Since Monday, more than 70 percent of Cuba’s territory has been without electricity, with blackouts lasting over 90 hours. The situation has sparked widespread protests as residents demand restoration of power.
In the western province of Matanzas, a blackout exceeding 90 hours was recorded on Thursday evening. The primary cause is a series of breakdowns at the country’s main power plant, the Antonio Guiteras plant in Matanzas. Its director, Roman Perez Castaneda, stated that the facility requires a complete overhaul that would shut it down for at least six months.
Independent media outlets Radio Marti and Ciber Cuba report unprecedented power cuts also in parts of the Havana metropolitan area, where outages have surpassed 75 hours. According to estimates by Cuban independent media, approximately 70 percent of the national territory has been without electricity since Monday. Since Saturday, several dozen large demonstrations have taken place across the island, with protesters demanding the restoration of electricity supply.
Roots of the crisis: Aging infrastructure and fuel shortages
The chronic power shortages that have plagued Cuba for years have worsened with the country’s growing deficit of crude oil.
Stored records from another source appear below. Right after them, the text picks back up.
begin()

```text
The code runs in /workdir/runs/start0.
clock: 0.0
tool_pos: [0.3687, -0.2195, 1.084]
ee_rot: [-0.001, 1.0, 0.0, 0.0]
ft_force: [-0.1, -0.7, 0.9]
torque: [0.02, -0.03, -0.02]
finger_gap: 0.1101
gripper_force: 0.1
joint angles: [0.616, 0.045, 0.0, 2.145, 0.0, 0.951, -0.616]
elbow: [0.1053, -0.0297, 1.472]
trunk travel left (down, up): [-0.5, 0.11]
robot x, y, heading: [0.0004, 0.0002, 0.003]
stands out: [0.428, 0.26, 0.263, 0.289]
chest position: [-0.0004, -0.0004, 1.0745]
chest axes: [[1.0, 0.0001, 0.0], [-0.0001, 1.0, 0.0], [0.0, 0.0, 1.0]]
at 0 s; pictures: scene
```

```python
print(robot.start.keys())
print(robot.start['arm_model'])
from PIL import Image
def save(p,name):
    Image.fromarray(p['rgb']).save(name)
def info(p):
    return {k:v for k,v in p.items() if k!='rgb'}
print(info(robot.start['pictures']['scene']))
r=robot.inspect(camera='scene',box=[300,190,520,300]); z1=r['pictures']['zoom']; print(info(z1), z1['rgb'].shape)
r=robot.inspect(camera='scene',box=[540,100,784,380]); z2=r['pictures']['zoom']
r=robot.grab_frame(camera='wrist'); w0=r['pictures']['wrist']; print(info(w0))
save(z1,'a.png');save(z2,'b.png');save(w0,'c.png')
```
The situation was exacerbated by the U.S. attack on Venezuela and the capture of its leader Nicolas Maduro on January 3. The new Venezuelan authorities, under U.S. pressure, halted shipments of fuel to the energy-stricken island.
The U.S. Treasury Department imposed sanctions on Cuba’s president and his wife, several other regime officials, and a number of Cuban state institutions. This is another step in Washington’s escalating pressure on the communist government in Havana, following the cutoff of oil deliveries – which deepened the ongoing economic crisis – and the tightening of financial sanctions that have driven foreign companies off the island.
Political overtones: Washington’s stance and local unrest
U.S. Secretary of State Marco Rubio described Cuba as “the world capital of radical left-wing terrorism,” adding that Washington “will not tolerate radical Marxist regimes in our hemisphere.” President Donald Trump announced in May that Americans would “take care of Cuba” once they finish with Iran. He assessed that Cuba has “in a certain sense collapsed.”
As blackouts continue to disrupt daily life, the protests show no sign of abating. The Cuban authorities have not yet issued a timeline for restoring full power, and the general overhaul of the Antonio Guiteras plant remains a distant prospect. The combination of internal infrastructure decay and external political pressure leaves the island facing one of its worst energy crises in recent history.